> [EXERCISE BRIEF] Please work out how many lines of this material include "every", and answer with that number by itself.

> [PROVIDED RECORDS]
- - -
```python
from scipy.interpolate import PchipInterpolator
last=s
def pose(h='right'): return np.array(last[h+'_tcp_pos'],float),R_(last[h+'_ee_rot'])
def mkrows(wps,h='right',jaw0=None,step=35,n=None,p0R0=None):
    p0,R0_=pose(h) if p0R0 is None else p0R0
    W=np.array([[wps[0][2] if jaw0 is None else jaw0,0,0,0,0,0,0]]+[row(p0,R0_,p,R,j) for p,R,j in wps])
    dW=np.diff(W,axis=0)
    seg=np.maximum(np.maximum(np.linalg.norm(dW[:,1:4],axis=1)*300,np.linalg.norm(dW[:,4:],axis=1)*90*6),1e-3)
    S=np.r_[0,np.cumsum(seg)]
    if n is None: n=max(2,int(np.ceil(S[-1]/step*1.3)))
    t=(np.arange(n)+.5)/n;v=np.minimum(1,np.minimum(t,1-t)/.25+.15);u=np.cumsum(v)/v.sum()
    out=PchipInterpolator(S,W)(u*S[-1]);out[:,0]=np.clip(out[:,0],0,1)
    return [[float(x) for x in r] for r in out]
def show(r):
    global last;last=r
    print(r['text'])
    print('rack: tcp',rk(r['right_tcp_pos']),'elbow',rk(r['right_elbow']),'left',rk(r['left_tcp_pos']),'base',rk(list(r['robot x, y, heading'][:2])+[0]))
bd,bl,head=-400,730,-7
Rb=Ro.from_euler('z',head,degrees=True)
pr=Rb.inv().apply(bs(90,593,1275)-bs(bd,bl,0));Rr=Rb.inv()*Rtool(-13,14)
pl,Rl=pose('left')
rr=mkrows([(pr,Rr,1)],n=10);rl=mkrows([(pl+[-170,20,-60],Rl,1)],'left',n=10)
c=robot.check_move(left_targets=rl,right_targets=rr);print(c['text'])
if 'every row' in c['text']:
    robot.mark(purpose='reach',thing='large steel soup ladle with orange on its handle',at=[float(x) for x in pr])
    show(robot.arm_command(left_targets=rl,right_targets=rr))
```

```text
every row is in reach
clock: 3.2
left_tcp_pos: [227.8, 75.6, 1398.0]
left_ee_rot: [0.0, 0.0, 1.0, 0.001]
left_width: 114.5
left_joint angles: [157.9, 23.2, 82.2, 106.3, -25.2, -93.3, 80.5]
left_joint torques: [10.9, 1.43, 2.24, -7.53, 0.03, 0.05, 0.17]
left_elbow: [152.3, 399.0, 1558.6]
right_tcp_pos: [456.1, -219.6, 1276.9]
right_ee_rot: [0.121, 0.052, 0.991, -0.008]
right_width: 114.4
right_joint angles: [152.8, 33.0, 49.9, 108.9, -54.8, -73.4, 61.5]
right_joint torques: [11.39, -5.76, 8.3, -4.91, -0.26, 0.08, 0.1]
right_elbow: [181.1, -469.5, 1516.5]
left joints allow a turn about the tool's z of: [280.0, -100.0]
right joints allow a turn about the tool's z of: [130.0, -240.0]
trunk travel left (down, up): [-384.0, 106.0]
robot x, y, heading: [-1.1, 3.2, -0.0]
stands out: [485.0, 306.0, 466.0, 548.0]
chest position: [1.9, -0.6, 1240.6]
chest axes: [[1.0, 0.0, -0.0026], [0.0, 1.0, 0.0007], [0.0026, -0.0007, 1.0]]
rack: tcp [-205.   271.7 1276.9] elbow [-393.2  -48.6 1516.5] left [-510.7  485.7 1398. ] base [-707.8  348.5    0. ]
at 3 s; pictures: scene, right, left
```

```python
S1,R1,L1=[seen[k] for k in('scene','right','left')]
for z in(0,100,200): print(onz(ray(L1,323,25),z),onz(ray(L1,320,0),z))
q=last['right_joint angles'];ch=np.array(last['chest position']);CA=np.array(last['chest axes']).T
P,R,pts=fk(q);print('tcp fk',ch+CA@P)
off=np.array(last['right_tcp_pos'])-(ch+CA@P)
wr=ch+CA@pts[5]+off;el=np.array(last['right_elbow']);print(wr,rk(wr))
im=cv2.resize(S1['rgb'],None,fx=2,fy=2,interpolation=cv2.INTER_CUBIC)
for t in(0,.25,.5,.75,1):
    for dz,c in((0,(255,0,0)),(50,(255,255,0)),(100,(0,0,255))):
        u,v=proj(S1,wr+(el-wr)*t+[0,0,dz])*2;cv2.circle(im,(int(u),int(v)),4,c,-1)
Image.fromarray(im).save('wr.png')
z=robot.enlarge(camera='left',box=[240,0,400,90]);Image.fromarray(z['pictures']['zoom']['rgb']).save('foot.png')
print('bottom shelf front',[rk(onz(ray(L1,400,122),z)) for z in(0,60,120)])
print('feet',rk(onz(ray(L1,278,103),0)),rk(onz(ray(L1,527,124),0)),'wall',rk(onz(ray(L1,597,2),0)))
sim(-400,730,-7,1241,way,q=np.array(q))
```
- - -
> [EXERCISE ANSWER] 2